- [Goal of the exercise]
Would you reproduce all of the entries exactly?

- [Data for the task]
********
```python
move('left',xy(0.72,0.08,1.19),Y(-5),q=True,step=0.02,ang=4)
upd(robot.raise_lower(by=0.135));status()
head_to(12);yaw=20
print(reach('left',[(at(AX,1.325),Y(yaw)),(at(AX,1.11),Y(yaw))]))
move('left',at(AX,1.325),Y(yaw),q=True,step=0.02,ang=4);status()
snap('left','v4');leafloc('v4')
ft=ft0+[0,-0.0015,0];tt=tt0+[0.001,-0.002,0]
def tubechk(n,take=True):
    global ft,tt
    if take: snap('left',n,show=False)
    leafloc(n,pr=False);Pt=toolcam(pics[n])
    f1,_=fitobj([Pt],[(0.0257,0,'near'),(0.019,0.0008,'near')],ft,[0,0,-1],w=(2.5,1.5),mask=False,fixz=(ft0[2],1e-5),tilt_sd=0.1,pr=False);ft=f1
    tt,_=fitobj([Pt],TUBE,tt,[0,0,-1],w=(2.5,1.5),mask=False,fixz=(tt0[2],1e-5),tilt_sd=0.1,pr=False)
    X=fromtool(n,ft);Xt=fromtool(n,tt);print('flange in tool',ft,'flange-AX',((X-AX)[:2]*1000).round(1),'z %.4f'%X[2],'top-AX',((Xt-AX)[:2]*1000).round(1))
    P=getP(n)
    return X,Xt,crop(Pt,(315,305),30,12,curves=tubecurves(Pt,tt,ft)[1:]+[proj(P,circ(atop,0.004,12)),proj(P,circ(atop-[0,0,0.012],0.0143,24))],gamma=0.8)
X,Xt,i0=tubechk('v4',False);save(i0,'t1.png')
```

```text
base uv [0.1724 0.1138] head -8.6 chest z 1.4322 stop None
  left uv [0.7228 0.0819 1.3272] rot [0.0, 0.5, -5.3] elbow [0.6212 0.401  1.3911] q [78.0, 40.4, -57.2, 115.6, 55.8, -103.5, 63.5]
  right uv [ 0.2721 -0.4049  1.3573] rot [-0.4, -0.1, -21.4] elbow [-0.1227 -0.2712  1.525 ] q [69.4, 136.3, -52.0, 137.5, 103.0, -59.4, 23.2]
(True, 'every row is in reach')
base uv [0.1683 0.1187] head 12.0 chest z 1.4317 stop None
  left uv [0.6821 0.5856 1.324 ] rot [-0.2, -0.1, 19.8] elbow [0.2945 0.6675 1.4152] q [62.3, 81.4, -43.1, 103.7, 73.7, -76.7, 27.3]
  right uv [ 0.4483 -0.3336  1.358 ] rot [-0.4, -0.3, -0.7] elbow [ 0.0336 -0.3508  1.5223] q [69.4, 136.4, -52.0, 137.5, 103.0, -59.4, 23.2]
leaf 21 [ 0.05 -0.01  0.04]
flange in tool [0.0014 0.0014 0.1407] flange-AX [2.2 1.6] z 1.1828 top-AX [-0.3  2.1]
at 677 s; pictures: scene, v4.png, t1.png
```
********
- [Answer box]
```python
move('left',xy(0.72,0.08,1.19),Y(-5),q=True,step=0.02,ang=4)
upd(robot.raise_lower(by=0.135));status()
head_to(12);yaw=20
print(reach('left',[(at(AX,1.325),Y(yaw)),(at(AX,1.11),Y(yaw))]))
move('left',at(AX,1.325),Y(yaw),q=True,step=0.02,ang=4);status()
snap('left','v4');leafloc('v4')
ft=ft0+[0,-0.0015,0];tt=tt0+[0.001,-0.002,0]
def tubechk(n,take=True):
    global ft,tt
    if take: snap('left',n,show=False)
    leafloc(n,pr=False);Pt=toolcam(pics[n])
    f1,_=fitobj([Pt],[(0.0257,0,'near'),(0.019,0.0008,'near')],ft,[0,0,-1],w=(2.5,1.5),mask=False,fixz=(ft0[2],1e-5),tilt_sd=0.1,pr=False);ft=f1
    tt,_=fitobj([Pt],TUBE,tt,[0,0,-1],w=(2.5,1.5),mask=False,fixz=(tt0[2],1e-5),tilt_sd=0.1,pr=False)
    X=fromtool(n,ft);Xt=fromtool(n,tt);print('flange in tool',ft,'flange-AX',((X-AX)[:2]*1000).round(1),'z %.4f'%X[2],'top-AX',((Xt-AX)[:2]*1000).round(1))
    P=getP(n)
    return X,Xt,crop(Pt,(315,305),30,12,curves=tubecurves(Pt,tt,ft)[1:]+[proj(P,circ(atop,0.004,12)),proj(P,circ(atop-[0,0,0.012],0.0143,24))],gamma=0.8)
X,Xt,i0=tubechk('v4',False);save(i0,'t1.png')
```

```text
base uv [0.1724 0.1138] head -8.6 chest z 1.4322 stop None
  left uv [0.7228 0.0819 1.3272] rot [0.0, 0.5, -5.3] elbow [0.6212 0.401  1.3911] q [78.0, 40.4, -57.2, 115.6, 55.8, -103.5, 63.5]
  right uv [ 0.2721 -0.4049  1.3573] rot [-0.4, -0.1, -21.4] elbow [-0.1227 -0.2712  1.525 ] q [69.4, 136.3, -52.0, 137.5, 103.0, -59.4, 23.2]
(True, 'every row is in reach')
base uv [0.1683 0.1187] head 12.0 chest z 1.4317 stop None
  left uv [0.6821 0.5856 1.324 ] rot [-0.2, -0.1, 19.8] elbow [0.2945 0.6675 1.4152] q [62.3, 81.4, -43.1, 103.7, 73.7, -76.7, 27.3]
  right uv [ 0.4483 -0.3336  1.358 ] rot [-0.4, -0.3, -0.7] elbow [ 0.0336 -0.3508  1.5223] q [69.4, 136.4, -52.0, 137.5, 103.0, -59.4, 23.2]
leaf 21 [ 0.05 -0.01  0.04]
flange in tool [0.0014 0.0014 0.1407] flange-AX [2.2 1.6] z 1.1828 top-AX [-0.3  2.1]
at 677 s; pictures: scene, v4.png, t1.png
```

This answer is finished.